At law schools with a rich experiential curriculum, students already face challenging questions of choice. How much should a student focus on learning more substantive law in order to facilitate issue spotting and how much should they focus on developing the skills needed to develop the other four tools of a five tool lawyer?
What are the trade-offs? Do current methods of teaching substantive law develop significant issue spotting skills? Or do students simply memorize, perform a “brain dump” for an exam and then forget most of what they learned? Do students need “experiential anchor points” in order to transfer doctrine learned into practice?
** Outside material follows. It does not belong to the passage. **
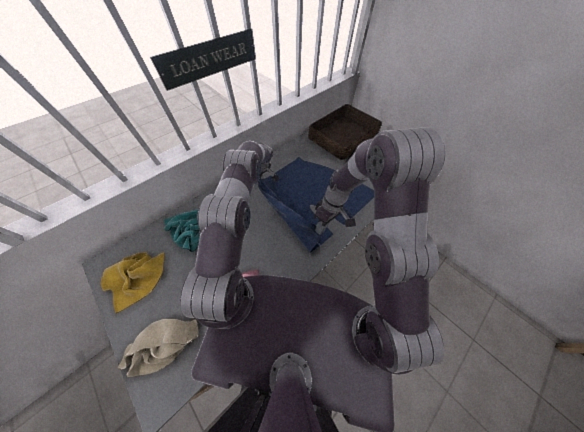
Some commenters contend that newer generations are “just in time” learners not “just in case” learners, with less interest in learning doctrine in a classroom just in case they may need the knowledge years later.
All of this is suggests three key points as legal education attempts to move forward:
- Modern legal education has already gone significantly beyond focusing solely on issue spotting.
- In order for law schools to make room for developing the tools of risk assessment and problem solving in light of risk, law schools will need to either develop more efficient and effective ways of teaching legal doctrine, abandon the focus on doctrine and issue spotting in favor of teaching students how to learn new areas of law, or decide that a sufficient amount of doctrine can be taught alongside basic and sophisticated skills in experiential courses.
- If legal education is to help students begin developing each of the five tools, a much more thoughtfully integrated approach to teaching them is likely to be needed.